There are merciful exceptions to these cowed creatives. Famously, J.K. Rowling has dared to make the formerly lame observation that there is such a thing as biological sex and aired the formerly self-evident proposition that putting men with functional penises in a rape crisis centre might be a bad idea. Margaret Atwood had the gall to defend due process during #MeToo. Kazuo Ishiguro has mourned the fearfulness and self-censorship he detects in younger writers, as well as rejecting the contrived taboo of cultural appropriation.

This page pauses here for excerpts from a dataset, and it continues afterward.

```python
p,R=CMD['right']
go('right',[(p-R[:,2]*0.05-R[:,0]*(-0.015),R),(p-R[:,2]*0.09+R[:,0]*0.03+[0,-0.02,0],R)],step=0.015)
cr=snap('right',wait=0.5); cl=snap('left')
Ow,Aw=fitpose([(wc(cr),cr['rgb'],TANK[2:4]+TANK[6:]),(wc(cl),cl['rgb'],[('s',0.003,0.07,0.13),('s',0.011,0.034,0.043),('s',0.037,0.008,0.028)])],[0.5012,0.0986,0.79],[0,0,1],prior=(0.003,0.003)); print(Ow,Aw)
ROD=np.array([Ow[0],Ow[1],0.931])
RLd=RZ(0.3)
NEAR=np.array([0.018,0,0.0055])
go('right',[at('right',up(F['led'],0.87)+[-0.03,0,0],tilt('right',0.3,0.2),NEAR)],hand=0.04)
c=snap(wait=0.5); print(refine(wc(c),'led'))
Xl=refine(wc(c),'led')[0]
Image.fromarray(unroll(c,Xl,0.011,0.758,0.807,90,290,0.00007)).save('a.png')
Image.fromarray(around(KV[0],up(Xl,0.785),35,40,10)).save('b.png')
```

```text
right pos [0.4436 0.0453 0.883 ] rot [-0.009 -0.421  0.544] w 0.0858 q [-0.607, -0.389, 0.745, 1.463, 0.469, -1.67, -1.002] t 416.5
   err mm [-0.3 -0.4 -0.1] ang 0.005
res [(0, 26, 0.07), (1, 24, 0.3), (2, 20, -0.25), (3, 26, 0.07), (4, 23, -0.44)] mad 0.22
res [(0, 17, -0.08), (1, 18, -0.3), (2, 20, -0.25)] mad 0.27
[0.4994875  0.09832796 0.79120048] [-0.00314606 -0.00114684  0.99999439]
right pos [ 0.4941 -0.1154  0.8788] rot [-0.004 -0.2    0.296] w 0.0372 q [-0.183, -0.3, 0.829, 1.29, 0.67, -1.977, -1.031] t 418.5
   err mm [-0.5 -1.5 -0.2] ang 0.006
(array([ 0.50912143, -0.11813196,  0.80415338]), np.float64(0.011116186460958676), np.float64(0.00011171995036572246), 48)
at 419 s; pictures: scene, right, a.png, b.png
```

Bret Easton Ellis may be my closest literary equivalent in merrily puncturing Left-wing pieties. And Salman Rushdie has paid a grievous price for defending freedom of speech. But the novelists who’ve stuck their necks out to protect our right to type whatever we damn well please have been depressingly few. In preparation for this talk, I found one video on YouTube titled ‘Anti-Woke Fiction’. No disrespect, but of the four authors interviewed, I’d never heard of any of them. Most of the heavy-weights are beating by joining, or keeping their own counsel.

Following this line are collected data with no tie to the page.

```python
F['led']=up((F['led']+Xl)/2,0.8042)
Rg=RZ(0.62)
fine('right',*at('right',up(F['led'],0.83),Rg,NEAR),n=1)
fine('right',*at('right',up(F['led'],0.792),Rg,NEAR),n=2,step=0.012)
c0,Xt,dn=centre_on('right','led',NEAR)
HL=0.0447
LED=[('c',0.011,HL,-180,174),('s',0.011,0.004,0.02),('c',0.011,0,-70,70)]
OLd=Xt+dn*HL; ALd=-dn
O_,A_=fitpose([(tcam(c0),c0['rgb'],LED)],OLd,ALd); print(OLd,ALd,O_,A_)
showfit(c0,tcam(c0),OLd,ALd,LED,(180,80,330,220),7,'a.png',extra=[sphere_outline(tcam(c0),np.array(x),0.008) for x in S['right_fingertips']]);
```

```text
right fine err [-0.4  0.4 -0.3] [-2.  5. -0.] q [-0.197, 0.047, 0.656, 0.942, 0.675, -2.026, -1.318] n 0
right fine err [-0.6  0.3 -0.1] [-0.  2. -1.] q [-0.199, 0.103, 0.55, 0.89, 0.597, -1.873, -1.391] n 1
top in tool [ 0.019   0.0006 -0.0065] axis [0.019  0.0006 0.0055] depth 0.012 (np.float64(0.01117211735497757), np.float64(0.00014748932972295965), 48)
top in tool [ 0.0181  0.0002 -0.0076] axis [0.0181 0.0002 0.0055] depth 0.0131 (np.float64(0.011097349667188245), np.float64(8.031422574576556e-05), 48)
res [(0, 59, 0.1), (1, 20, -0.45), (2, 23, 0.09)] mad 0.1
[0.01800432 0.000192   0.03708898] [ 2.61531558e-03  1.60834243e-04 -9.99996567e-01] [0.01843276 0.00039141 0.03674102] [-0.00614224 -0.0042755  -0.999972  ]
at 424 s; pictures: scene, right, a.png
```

In 2016, I discovered how rare and how perilous it had already become to poke one’s head above the progressive parapet. In the opening address of an off-the-beaten-track book festival in Brisbane, Australia, I pressed a point I worried was so obvious as to appear banal. The then little-known ‘cultural appropriation’ no-no, which at the time had largely afflicted the fashion industry, would utterly stifle our craft, I told an audience full of writers, if applied to fiction. Inventing characters different from yourself is the whole point, right? If we can only contrive characters identical to ourselves, there is no fiction, right? That’s called ‘memoir’. I delivered the address with gusto, because I was concerned that my uncontroversial thesis would be received with shrugging acceptance, and I’d put my audience to sleep. Instead, the next day my ‘fellow’ writers braced and verbally assaulted me in the festival green room, and there ensued an international uproar, with indignant comment pieces in a host of media from the New Republic to the Hindu Times. The hoo-ha went on for weeks. The few other writers who stuck up for me did so privately in emails. The bulk of my colleagues, whose right to write about whatever and whomever they liked I was defending, left me twisting in the wind, or launched personal attacks in Left-leaning newspapers. 

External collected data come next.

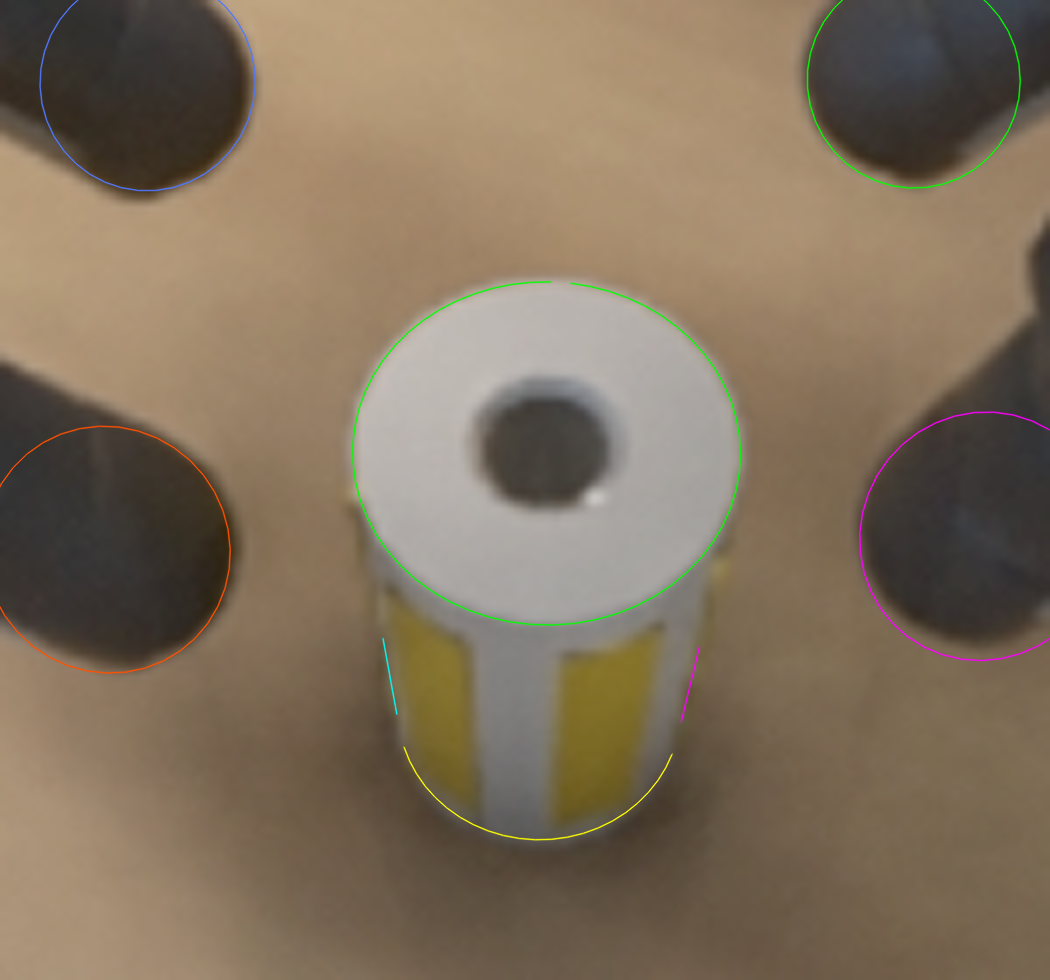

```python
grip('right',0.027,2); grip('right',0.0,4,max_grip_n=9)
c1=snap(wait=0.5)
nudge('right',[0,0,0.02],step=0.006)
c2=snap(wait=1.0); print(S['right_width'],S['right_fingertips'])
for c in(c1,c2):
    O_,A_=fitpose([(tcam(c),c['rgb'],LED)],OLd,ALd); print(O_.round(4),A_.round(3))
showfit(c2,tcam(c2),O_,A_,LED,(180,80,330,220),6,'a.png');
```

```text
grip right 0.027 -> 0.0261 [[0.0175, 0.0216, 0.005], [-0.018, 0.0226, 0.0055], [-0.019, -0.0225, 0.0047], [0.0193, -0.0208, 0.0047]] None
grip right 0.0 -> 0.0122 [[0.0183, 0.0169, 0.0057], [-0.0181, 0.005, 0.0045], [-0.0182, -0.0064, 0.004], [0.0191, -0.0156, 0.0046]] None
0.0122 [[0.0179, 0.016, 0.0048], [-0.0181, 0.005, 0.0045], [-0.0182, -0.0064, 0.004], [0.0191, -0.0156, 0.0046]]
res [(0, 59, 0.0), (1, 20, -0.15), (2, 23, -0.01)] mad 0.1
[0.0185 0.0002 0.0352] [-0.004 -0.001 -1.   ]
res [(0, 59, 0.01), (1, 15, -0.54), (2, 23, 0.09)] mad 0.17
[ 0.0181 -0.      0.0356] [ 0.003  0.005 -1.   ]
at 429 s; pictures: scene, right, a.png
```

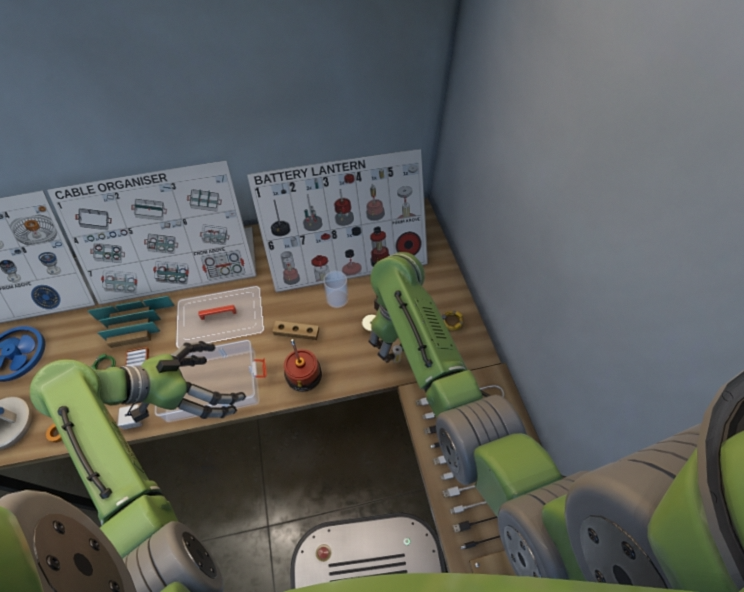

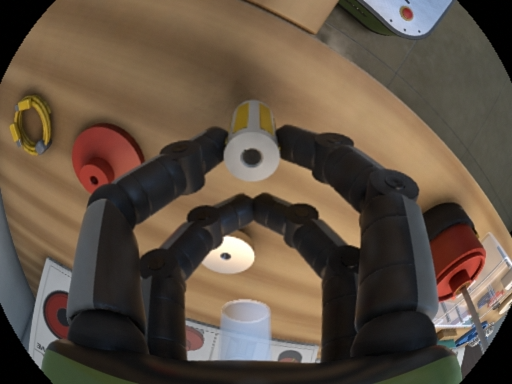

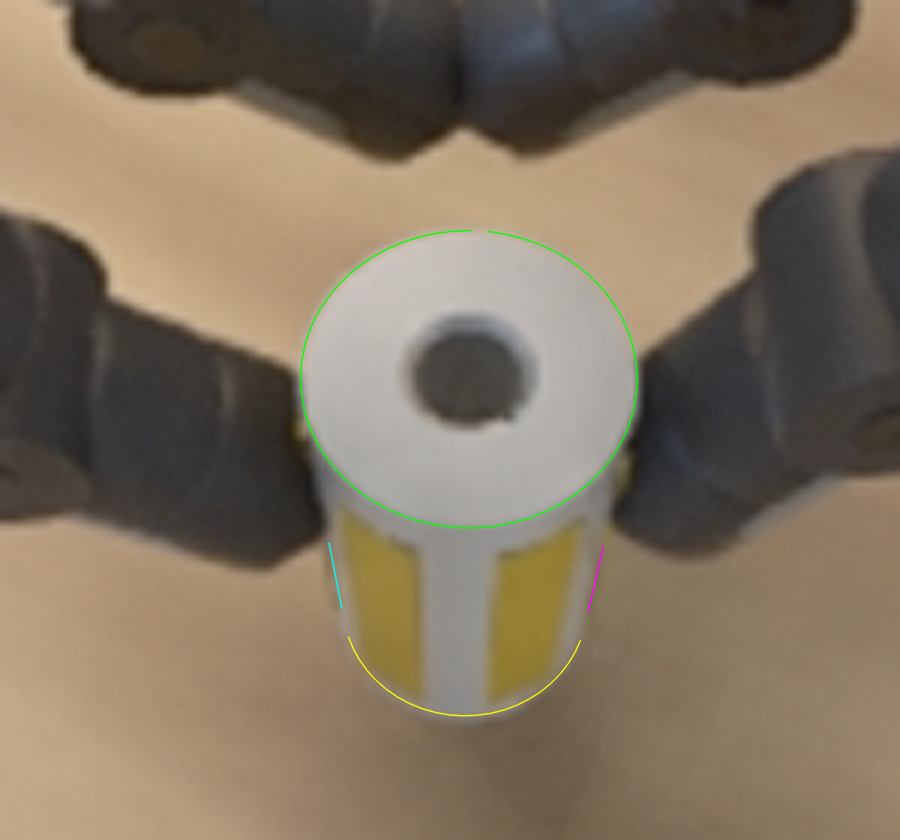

To my dismay, in the seven years since, the ludicrous, creatively constrictive concept of cultural appropriation has now been firmly installed in creative writing programmes, literary agencies and publishing houses. An aspiring writer who approaches agents with a manuscript that boldly employs characters who are, say, gay, disabled, Muslim, or on-the-spectrum when the author is not gay, disabled, Muslim, or on-the-spectrum is routinely rejected out of hand. Agents prefer to represent ‘own voices’. Even if an agent is enthusiastic about the premise, a novelist whose ‘identity’ doesn’t perfectly correspond to the characters’ ‘identity’ is reliably informed, “You’re not the person to tell this story”.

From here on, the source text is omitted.